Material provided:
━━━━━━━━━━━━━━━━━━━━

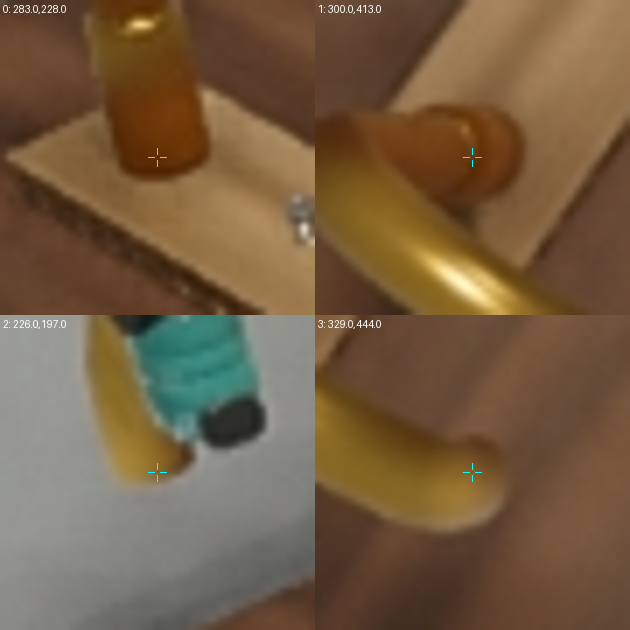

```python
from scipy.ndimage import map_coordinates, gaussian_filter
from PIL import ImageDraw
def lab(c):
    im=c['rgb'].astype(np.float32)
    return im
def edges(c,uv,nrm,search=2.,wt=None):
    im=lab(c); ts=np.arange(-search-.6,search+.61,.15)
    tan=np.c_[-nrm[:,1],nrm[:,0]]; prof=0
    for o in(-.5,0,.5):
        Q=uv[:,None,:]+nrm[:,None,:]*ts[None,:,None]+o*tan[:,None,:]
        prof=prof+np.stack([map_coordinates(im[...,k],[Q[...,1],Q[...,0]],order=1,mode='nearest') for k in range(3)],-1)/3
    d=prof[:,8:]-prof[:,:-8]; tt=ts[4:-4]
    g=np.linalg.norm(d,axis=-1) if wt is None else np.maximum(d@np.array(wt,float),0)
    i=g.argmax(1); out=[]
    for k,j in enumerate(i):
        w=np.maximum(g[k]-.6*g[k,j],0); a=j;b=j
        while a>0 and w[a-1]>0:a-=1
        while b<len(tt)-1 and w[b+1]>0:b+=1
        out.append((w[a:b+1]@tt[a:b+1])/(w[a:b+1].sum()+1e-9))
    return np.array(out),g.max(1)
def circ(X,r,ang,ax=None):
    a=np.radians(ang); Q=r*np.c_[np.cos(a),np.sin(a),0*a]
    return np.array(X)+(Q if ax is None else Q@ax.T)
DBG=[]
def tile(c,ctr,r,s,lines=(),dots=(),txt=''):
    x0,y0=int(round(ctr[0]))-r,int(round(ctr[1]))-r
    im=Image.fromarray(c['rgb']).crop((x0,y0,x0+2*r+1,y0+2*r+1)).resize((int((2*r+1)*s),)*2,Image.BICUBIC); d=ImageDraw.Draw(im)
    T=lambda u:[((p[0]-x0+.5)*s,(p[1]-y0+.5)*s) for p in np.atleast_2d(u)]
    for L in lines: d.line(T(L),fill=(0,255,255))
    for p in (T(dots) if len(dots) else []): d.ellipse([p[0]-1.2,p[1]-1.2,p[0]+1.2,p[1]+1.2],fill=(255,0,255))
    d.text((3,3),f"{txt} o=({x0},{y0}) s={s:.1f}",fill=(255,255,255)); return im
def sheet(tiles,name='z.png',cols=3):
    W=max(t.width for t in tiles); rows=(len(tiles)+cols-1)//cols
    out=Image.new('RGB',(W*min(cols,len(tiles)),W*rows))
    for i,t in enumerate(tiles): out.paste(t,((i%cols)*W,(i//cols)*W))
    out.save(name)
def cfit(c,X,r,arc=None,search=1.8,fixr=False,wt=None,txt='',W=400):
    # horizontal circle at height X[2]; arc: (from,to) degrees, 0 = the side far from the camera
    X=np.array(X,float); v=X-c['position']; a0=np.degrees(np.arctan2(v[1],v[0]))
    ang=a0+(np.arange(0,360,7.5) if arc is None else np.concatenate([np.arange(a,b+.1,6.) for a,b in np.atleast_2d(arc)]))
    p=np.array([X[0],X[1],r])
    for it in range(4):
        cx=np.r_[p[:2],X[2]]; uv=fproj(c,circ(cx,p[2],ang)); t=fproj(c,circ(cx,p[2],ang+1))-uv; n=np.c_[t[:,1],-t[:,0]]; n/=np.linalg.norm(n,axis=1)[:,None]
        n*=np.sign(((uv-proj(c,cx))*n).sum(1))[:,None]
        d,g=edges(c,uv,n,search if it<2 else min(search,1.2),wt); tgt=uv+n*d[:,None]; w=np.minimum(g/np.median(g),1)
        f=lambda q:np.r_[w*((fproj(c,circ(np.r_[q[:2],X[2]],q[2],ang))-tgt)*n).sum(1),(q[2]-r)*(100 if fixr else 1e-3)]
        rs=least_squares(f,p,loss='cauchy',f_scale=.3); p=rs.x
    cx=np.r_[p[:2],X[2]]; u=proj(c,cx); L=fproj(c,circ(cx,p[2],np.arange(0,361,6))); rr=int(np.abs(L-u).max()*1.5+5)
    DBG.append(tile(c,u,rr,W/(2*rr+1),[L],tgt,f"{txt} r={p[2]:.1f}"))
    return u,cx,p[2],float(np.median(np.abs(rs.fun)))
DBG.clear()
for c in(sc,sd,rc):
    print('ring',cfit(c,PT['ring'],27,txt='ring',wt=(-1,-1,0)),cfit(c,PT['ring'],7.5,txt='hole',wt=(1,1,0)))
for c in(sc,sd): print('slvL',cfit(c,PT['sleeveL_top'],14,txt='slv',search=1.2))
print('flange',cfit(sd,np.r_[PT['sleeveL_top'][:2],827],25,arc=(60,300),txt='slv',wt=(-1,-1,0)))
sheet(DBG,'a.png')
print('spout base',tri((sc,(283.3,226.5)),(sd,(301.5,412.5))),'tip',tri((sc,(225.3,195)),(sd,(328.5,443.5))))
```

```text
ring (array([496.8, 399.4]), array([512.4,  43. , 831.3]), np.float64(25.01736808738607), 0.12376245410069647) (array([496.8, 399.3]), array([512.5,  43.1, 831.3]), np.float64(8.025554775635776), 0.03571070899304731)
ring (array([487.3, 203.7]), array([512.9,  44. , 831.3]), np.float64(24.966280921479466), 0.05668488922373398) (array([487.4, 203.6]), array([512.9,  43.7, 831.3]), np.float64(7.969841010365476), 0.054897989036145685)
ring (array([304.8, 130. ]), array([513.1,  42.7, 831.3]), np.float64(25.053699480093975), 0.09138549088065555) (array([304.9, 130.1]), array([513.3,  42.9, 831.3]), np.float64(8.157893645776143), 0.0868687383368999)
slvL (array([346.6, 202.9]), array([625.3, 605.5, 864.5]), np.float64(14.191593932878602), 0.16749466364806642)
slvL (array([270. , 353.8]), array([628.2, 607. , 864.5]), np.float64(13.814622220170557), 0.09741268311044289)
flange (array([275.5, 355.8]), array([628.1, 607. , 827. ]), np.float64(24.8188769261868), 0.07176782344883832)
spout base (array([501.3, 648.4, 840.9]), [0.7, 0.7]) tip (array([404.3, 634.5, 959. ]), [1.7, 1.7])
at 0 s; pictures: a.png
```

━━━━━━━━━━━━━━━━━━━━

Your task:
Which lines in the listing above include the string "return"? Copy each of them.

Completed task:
    return im
    return np.array(out),g.max(1)
    return np.array(X)+(Q if ax is None else Q@ax.T)
    d.text((3,3),f"{txt} o=({x0},{y0}) s={s:.1f}",fill=(255,255,255)); return im
    return u,cx,p[2],float(np.median(np.abs(rs.fun)))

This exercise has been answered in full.